I start a load of laundry, as I head to the shower. No problem with the water pressure, and the load in the wash is cold-water wash, so no concern about cheating myself of hot water. It’s a time management win that doesn’t add a ton of additional effort to my experience. From the shower to the kitchen. Dishes now? Dishes later?

Coffee. Coffee first.

I sit down with a notepad and make notes instead of rushing into a ton of verbs without any organization at all; I’ve probably only got so much energy in me, today. Self-care has to stay at the top of my list. So… I put it there.

There’s something about a list on paper that just works for me.

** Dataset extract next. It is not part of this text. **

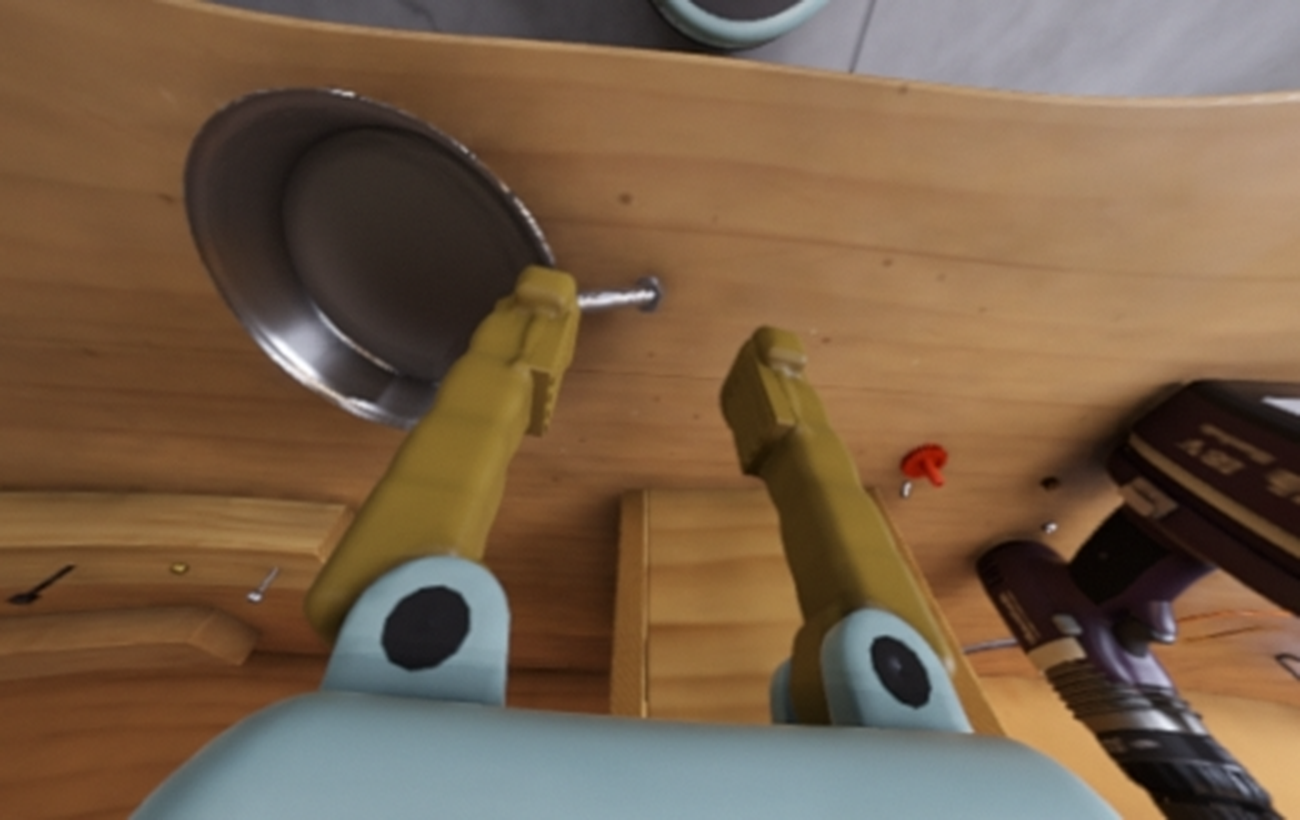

I sip my coffee and consider what matters most, and start there. Obvious stuff, mostly: do the dishes, put them away, do laundry (already started), and put that away, too, take out the trash, break down the recycling and take that out, too. I stop there. I sip my coffee and stare out at the deck awhile. “Peanuts”, I think, as I watch the leaves shift in the wind beyond the sliding glass door, “I’m almost out of peanuts for the squirrels.” I add “get peanuts” to the list, and then, “get gas”. It’s enough. Could I do more? No idea, yet. This will be enough, though, and even gets me out of the house briefly. I consider whether to visit a local market, too; it would be a pleasant outing, and it is perhaps encouraging of further wellness, just that I am interested in considering the excursion. I make that one a maybe, and finish my coffee.

Pacing myself doesn’t really come very naturally to me. I grew up in a sort of “do something, even if it isn’t right” culture of taking action and initiative. Those aggressive cycles of activity and exhaustion make planning and following through on plans more difficult, though, and taking the approach that action comes ahead of thoughtful decision-making got me (someone with a dis-inhibiting executive function impairing brain injury) into way more trouble than it was worth! It’s not my way, these days. I follow a path of consideration and planning, and reliably careful execution, tempered with comfortable adaptability when plans fail. (My results vary.) Plans do fail. That’s just real. 🙂 No point taking that shit personally. Panic and drama are not welcome.

The wind is blowing furiously today. I watch the leaves skitter across the deck, even being lifted from the damp pile of reds and golds back into the air to twirl and drift back down. Autumn. I do love this season. It is my favorite. I’m tempted to take a short hike today. I correct myself to consider only a short walk, instead. Even that might be a bit of a stretch. I sigh quietly; it’s hard to pace myself. The moment I begin feeling better I want to race out into the world in a flurry of activity. It’s a poor choice. I lead my thoughts back to my list, and my more modest plan for the day. It’ll still be autumn next weekend. 🙂

I finish my coffee, and prepare to begin again. The day unfolds ahead of me, built on a gentle plan, and my reminder that self-care is still my highest priority.